A intervenção de Sónia Ferreira, presidente da Câmara Municipal de Benavente, começou com uma nota de solidariedade para com as populações afetadas pelo mau tempo recente e um apelo à prudência. “Os dias que se avizinham não vão ser melhores”, alertou, pedindo que sejam cumpridas “todas as regras de segurança” e as orientações da Proteção Civil.

Sobre o Carnaval, foi clara quanto ao seu peso identitário. “No Ribatejo, quando se fala de Carnaval fala se indiscutivelmente de Samora Correia”, afirmou, lembrando também memórias pessoais ligadas à festa.
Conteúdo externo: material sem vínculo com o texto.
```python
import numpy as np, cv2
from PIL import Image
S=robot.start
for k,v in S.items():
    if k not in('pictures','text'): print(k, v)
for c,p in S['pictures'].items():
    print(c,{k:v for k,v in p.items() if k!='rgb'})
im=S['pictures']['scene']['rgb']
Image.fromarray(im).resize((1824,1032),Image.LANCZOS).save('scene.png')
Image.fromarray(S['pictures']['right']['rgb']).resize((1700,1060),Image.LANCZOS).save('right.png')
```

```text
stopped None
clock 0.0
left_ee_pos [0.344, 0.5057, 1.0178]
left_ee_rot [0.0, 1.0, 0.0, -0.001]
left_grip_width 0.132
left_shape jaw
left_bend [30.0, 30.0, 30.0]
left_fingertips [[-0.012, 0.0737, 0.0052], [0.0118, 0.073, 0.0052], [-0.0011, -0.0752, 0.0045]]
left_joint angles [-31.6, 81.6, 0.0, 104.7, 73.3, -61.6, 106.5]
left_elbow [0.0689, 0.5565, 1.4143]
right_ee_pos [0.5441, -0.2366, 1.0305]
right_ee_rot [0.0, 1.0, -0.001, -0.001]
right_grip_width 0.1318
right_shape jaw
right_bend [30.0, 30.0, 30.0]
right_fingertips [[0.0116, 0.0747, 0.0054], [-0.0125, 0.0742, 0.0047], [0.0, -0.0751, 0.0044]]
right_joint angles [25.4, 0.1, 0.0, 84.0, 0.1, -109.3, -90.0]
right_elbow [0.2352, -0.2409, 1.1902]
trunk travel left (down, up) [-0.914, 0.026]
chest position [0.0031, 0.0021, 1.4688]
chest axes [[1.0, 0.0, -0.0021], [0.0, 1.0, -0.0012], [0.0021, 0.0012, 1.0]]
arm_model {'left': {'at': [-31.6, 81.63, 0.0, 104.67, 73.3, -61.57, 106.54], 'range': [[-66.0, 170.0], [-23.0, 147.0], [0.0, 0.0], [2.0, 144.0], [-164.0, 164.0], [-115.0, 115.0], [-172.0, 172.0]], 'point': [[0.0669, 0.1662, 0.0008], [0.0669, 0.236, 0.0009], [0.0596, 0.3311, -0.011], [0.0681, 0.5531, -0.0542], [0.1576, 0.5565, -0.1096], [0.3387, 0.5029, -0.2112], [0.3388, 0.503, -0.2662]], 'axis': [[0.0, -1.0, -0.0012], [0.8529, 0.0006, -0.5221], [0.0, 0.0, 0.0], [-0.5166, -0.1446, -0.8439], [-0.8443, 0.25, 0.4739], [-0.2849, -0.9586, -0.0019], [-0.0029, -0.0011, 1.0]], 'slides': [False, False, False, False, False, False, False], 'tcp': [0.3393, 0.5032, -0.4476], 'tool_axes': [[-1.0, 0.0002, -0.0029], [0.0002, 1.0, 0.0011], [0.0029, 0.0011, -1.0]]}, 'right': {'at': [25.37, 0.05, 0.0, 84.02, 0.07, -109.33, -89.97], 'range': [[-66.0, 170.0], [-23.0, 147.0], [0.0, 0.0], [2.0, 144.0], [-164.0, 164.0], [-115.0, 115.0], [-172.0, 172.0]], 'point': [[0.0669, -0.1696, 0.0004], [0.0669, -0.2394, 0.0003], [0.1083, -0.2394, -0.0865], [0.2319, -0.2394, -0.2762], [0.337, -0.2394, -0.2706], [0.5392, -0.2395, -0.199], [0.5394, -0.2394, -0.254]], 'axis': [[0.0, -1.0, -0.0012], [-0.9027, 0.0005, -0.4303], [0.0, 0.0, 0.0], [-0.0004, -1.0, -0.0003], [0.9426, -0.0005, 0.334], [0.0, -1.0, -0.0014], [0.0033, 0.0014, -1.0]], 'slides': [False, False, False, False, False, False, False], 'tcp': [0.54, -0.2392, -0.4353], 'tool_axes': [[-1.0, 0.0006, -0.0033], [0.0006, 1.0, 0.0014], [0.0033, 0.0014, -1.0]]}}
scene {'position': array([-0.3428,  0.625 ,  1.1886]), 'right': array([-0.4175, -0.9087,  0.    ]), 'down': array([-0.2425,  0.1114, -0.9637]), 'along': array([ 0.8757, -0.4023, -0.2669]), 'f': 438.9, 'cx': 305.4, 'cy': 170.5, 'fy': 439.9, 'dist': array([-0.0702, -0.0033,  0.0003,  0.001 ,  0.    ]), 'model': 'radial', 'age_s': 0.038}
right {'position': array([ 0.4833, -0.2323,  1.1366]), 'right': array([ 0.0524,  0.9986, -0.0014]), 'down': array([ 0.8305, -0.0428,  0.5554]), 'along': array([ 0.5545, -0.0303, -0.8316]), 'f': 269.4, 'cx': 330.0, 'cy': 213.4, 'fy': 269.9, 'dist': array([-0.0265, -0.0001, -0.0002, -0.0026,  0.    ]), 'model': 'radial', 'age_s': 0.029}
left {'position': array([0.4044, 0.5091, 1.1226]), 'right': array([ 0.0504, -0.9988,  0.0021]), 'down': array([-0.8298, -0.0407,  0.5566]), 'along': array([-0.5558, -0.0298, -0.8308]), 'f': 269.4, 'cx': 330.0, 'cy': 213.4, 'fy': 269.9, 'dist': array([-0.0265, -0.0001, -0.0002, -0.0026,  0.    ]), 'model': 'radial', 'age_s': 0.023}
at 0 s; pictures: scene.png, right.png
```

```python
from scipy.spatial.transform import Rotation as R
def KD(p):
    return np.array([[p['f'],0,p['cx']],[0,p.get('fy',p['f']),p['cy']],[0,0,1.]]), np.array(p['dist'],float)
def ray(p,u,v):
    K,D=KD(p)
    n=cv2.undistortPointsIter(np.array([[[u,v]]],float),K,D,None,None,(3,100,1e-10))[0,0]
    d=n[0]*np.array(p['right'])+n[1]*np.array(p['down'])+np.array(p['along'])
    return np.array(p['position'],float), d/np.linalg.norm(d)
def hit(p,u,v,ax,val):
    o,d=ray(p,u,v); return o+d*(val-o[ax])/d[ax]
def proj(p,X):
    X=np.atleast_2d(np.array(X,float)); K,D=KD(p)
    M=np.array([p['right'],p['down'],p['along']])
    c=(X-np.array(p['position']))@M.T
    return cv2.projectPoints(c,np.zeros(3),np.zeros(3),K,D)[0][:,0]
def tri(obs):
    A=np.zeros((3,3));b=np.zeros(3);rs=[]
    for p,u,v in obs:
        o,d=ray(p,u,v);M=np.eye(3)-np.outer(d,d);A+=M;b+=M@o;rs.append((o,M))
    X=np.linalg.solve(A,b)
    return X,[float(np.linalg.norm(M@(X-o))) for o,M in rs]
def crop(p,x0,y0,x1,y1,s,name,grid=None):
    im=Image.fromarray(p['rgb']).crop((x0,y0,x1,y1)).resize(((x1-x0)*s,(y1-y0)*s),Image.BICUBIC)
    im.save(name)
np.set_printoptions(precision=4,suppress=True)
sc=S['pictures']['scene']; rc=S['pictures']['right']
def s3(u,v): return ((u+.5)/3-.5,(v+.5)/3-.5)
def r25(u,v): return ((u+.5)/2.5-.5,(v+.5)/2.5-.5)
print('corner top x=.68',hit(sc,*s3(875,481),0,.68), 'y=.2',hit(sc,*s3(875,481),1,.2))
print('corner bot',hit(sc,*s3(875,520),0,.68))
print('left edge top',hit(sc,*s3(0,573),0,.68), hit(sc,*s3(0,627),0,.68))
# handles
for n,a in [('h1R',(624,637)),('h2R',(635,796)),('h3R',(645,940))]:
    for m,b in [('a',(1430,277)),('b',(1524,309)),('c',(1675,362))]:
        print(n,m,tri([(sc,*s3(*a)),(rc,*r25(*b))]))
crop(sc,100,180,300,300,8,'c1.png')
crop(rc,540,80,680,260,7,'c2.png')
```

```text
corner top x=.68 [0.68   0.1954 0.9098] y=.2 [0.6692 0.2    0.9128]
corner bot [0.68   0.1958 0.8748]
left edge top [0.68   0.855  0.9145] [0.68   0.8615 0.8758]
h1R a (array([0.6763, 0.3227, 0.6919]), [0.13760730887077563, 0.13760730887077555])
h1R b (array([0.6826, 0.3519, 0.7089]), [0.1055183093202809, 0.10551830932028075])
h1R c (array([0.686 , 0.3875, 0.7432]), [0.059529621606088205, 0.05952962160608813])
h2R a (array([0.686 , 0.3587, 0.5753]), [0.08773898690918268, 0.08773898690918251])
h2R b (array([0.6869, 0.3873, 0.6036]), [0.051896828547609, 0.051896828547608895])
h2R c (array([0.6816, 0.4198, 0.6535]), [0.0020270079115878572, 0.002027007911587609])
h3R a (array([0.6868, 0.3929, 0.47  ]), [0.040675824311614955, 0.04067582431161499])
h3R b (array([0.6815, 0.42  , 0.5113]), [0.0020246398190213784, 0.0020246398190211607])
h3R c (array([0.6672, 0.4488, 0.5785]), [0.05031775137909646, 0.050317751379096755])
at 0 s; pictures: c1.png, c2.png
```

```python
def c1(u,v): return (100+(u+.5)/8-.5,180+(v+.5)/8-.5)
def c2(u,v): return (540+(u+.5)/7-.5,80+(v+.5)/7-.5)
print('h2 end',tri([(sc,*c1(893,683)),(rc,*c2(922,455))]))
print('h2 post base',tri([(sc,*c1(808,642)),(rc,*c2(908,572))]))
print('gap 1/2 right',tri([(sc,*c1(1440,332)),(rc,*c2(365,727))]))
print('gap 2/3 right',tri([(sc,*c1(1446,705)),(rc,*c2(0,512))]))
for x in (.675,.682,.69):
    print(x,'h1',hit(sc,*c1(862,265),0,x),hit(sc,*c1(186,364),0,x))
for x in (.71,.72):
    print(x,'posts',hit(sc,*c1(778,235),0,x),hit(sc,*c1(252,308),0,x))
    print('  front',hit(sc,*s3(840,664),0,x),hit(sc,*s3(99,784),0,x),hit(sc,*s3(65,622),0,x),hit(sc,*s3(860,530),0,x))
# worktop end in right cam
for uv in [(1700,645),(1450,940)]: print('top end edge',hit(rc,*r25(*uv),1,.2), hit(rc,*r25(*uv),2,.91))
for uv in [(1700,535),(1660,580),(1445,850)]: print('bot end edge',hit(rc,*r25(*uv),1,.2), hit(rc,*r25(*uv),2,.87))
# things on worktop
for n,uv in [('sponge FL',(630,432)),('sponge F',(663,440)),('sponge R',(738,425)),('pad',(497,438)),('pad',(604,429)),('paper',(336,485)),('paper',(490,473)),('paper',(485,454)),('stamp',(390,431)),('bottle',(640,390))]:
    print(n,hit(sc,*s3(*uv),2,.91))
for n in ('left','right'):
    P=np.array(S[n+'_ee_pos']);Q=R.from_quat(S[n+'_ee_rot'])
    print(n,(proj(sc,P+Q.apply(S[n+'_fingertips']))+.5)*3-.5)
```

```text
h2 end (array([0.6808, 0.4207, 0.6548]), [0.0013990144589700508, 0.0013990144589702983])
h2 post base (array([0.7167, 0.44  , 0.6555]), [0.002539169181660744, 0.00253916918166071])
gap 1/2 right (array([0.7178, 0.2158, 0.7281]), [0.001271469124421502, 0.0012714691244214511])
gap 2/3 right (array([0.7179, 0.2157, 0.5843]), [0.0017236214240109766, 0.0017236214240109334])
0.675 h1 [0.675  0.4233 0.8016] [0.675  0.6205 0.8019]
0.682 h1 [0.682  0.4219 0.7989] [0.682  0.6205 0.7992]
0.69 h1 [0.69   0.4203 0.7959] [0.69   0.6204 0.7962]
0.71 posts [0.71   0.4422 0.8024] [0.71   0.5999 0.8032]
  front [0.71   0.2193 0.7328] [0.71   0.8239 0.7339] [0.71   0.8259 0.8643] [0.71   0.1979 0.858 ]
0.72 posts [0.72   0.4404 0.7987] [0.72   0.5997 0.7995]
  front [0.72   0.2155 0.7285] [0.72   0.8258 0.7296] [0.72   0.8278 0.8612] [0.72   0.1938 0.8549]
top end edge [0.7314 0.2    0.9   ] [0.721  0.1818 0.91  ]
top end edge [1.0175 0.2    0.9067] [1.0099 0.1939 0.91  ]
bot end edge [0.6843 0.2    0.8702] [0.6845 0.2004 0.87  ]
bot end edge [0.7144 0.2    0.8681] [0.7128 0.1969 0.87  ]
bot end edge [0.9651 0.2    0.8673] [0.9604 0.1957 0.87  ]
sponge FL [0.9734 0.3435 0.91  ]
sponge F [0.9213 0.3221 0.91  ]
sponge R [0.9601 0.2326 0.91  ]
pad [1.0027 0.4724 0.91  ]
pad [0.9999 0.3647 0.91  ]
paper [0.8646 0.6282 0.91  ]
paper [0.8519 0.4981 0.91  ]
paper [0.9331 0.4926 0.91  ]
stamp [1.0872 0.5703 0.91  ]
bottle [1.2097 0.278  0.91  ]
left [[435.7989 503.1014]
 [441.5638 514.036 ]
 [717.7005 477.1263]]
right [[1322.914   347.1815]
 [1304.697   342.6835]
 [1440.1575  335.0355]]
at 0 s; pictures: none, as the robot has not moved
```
Para a autarca, o evento “celebra a tradição, a nossa comunidade e as nossas pessoas”.

Reconhecendo que a atual direção da ARCAS iniciou funções há pouco tempo, deixou uma palavra de incentivo. “Uma palavra de ânimo e apreço, de coragem para esta nova direcção”, afirmou, recordando que “um Carnaval prepara se a um ano de antecedência”. Ainda assim, mostrou-se confiante. “Para o ano certamente será um Carnaval ainda melhor.”

Sónia Ferreira colocou o Carnaval entre os maiores eventos do concelho. “Os maiores são sem dúvida o Carnaval de Samora Correia e a Sardinha Assada, a Festa da Amizade em Benavente”, disse, classificando os dois como “grandes cartões de visita” que devem ser promovidos de forma estratégica.

A presidente sublinhou também o impacto económico da festa. “O impacto deste evento é muito importante em termos económicos para todo o concelho, mas nomeadamente para a freguesia de Samora Correia”, afirmou, lembrando que a localidade “vive intensamente estes quatro ou cinco dias”.

Por fim, apontou um desafio demográfico e social. “Devemos também conseguir atrair todos aqueles que nos escolheram para vir morar para cá, para participarem de uma forma mais ativa”, referiu, mostrando abertura a novas ideias, como mais animação de rua e até um eventual Carnaval fora da época tradicional.

A encerrar, deixou uma mensagem que sintetiza o posicionamento do município. “Carnaval no nosso município é em Samora Correia.”